Он впервые почувствовал темное влечение к приговоренным именно при соборовании молодого солдата Калинина, попавшегося на попытке самострела. Калинин кричал на трибунале, что автомат сам выстрелил, что он отработает и отслужит, и глубоко осознал, и что он единственный сын у матери,- в какой-то момент для него забрезжила надежда: время было относительно мирное, затишье между боями, взысканий он не имел, отличался даже наглостью, с которой строил молодых,- то есть мог, мог еще исправиться; известен был случай, когда он накормил молодого говном, а стало быть, вполне тянул на сержанта,- Плоскорылов на трибунале любовался этим красивым, наглым парнем с сочным ртом и широко посаженными глазами. Однако, когда Калинин профессионально разрыдался и дал несколько прочувствованных клятв отслужить и загладить, капитан-иерей ощутил легкий страх и разочарование. Ему показалось, что Калинина оправдают и он, Плоскорылов, вследствие этого лишится важного и поучительного зрелища. Он никогда еще не соборовал приговоренных и был охвачен лихорадочным возбуждением. Конечно, сохранить отважного строевика для будущей службы тоже хотелось,- но почему-то Плоскорылову казалось, что мертвый Калинин лучше, полезнее живого. Он воспользовался обычной своей прерогативой - взял слово и в два счета убедил суд, что даже если Калинин выстрелил себе в ногу по чистой случайности, это еще опасней, чем самострел. Много ли навоюет солдат, у которого автомат сам собой стреляет в ногу своему обладателю?
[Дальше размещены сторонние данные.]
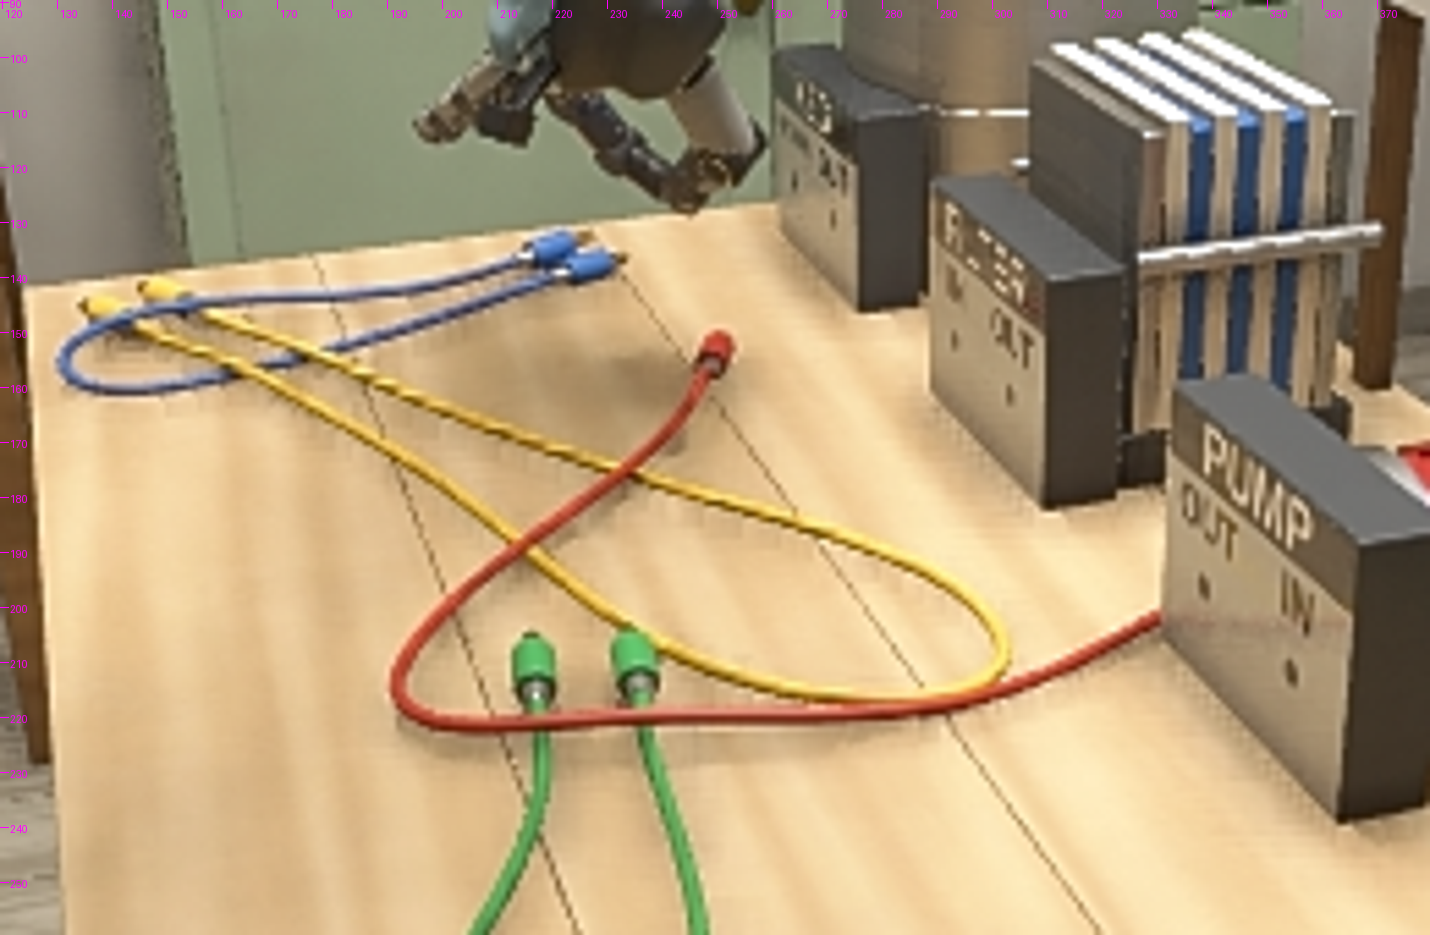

Это ли зовем мы правильным, вдумчивым отношением к табельному оружию? И не будет ли в высшей степени равновесно, если Калинин за случайный, пусть так, и одиночный выстрел в ногу расплатится закономерным залпом в грудь? В казни ведь важна эстетическая соразмерность, адекватность искупления; "Сим провинился, сим казню, сим очищение свершается, аще же кто помилования взыскует - на хер, на хер!",- процитировал он с особенным наслаждением глас осьмый из свода песнопений "Нельзя помиловать". Стоило Плоскорылову зажурчать своим ласковым голосом, который сам он про себя сравнивал с плавно текущей мягкою сталью,- как и Калинину, и всем его судьям стало ясно, что надеяться не на что. Плоскорылов был не из тех людей, что упускают возвышенные удовольствия. Их в действующей армии и так немного.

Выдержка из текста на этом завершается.